Unified Germany 20 years on

For the vast majority of Germans, the 20th anniversary of political reunification is cause to celebrate - but there remain strains below the surface, rooted in Germany's fractured past. Professor Mary Fulbrook (UCL German) here describes how scandals, stereotypes and sanitisation have made the path to a single 'normal' state far from smooth, in an article first published on the UCL European Institute website. ?In the revolutionary autumn of 1989, many East Germans came out on the streets to challenge the ruling Socialist Unity Party (SED) and its dreaded State Security Service, the Stasi, culminating eventually in the collapse of the communist regime in the German Democratic Republic (GDR).
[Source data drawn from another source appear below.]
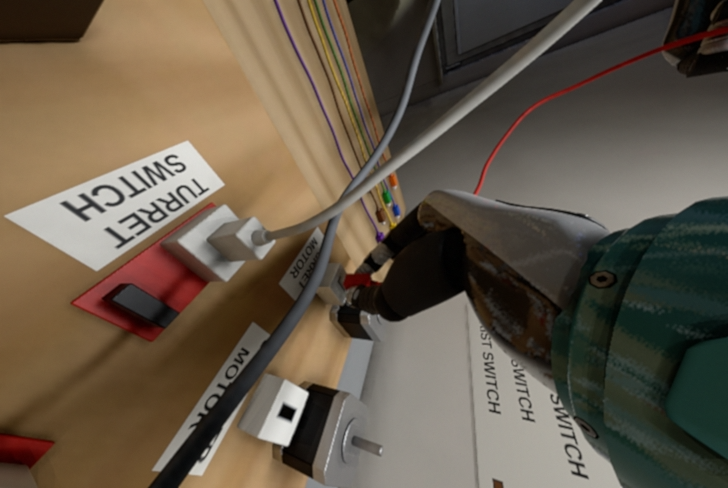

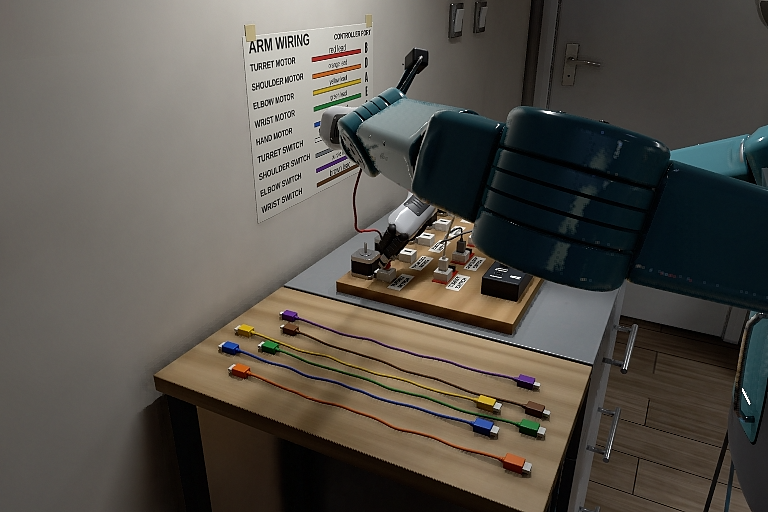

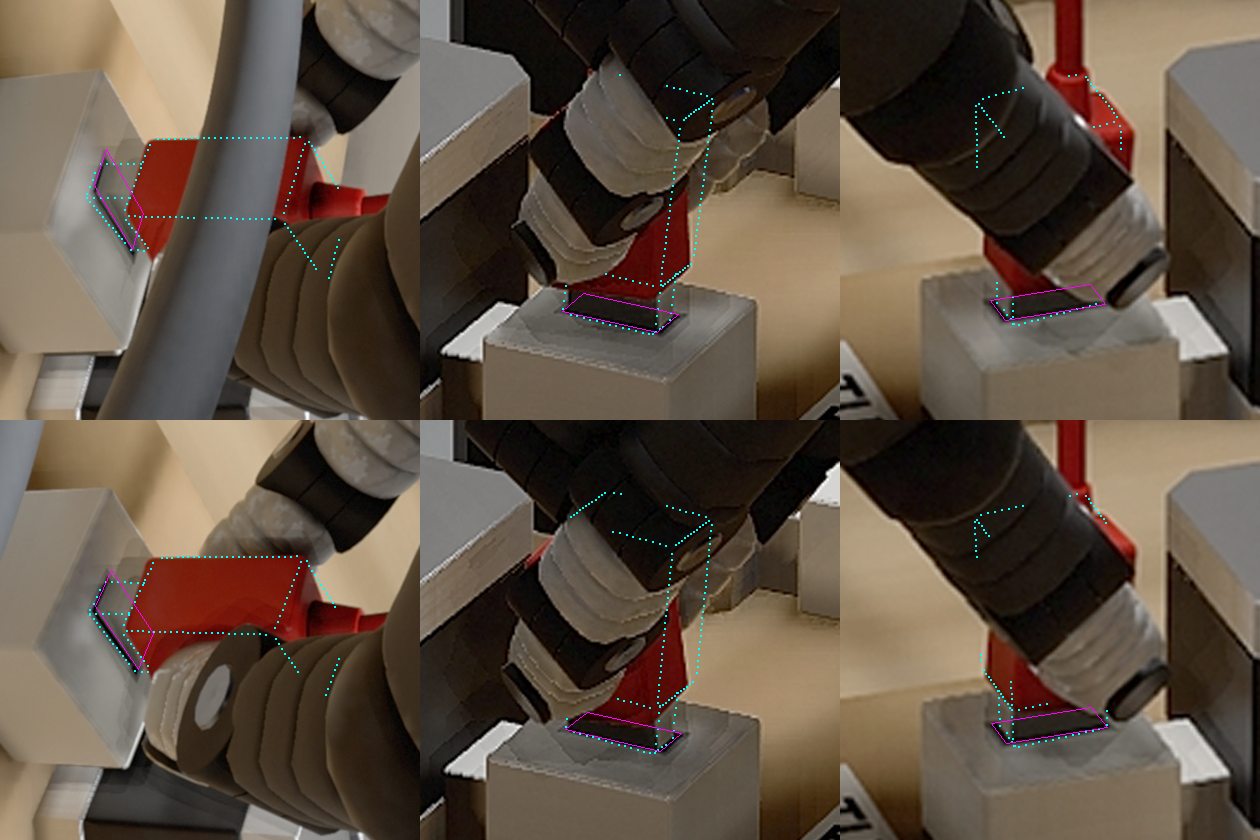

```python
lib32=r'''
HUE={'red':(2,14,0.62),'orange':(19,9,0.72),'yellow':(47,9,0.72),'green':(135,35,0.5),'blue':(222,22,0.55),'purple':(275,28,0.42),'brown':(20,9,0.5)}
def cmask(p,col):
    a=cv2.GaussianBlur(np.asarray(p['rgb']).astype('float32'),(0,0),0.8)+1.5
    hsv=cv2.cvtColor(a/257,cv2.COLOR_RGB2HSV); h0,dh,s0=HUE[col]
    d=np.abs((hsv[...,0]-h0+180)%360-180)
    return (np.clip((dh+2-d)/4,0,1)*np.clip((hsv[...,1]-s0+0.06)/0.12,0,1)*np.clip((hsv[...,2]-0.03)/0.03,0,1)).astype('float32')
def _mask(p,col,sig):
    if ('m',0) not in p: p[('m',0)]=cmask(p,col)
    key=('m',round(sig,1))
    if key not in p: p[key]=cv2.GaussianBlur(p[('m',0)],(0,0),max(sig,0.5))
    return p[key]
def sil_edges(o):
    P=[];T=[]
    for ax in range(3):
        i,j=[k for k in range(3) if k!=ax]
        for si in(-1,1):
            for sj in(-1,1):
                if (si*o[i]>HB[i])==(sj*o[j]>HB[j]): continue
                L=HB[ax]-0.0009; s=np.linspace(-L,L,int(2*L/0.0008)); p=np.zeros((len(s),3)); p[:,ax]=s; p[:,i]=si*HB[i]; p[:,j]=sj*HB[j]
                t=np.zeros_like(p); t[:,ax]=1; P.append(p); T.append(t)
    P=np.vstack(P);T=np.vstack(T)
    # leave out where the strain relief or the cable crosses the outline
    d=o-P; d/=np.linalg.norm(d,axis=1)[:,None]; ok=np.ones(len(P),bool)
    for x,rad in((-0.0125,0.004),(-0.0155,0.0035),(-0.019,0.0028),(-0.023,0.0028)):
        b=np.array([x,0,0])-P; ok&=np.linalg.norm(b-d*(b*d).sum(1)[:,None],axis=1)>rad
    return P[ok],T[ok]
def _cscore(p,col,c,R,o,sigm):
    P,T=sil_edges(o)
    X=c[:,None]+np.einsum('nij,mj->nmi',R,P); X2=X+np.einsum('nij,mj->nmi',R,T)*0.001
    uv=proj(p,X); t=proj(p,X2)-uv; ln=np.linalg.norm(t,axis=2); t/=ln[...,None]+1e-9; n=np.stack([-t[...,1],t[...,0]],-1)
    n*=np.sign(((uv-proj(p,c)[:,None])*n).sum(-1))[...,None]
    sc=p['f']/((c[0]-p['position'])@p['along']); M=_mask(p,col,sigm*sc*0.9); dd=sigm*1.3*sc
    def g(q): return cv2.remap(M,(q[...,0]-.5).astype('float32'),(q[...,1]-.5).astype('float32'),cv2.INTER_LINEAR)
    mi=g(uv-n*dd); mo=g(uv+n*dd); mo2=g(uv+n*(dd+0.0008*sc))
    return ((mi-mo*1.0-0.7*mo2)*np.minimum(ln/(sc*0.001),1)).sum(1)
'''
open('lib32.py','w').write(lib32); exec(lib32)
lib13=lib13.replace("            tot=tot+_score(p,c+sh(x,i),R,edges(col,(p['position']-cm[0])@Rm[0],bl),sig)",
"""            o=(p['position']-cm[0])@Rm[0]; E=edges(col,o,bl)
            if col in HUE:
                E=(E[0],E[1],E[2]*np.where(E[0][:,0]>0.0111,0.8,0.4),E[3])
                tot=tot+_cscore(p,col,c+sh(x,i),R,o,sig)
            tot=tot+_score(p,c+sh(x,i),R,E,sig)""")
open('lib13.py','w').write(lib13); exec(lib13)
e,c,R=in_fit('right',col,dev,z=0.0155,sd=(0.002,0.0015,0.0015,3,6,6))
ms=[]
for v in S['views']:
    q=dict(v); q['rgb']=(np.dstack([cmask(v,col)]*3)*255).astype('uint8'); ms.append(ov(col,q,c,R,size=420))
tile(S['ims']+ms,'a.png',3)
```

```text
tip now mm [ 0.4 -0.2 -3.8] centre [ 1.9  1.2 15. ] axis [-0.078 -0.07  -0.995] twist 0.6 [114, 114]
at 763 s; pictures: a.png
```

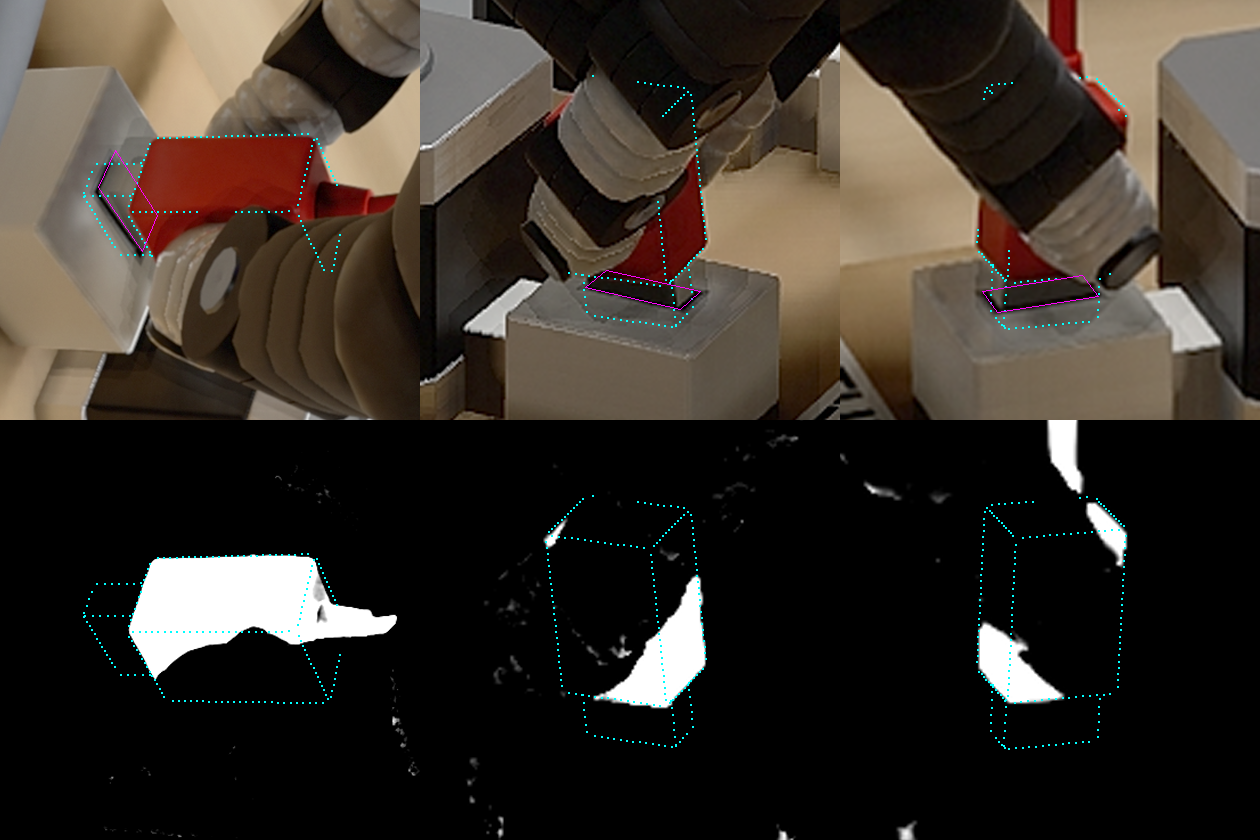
And East Germans soon voted, once they had the chance, in favour of the fastest route to gaining western democracy and western currency, this time culminating in the accession of the newly constituted East German regional states (Länder) to the western Federal Republic of Germany on 3 October 1990. Dislike of the GDR was not new in 1989. Over the preceding decades large numbers of East Germans had, by continual grumbling, by making exit visa applications, or by 'virtual exodus' watching western television, long hankered after another way of life. Yet for many East Germans, initial delight at the fall of the Wall was rapidly followed by disillusionment and a strong sense of dislocation after unification.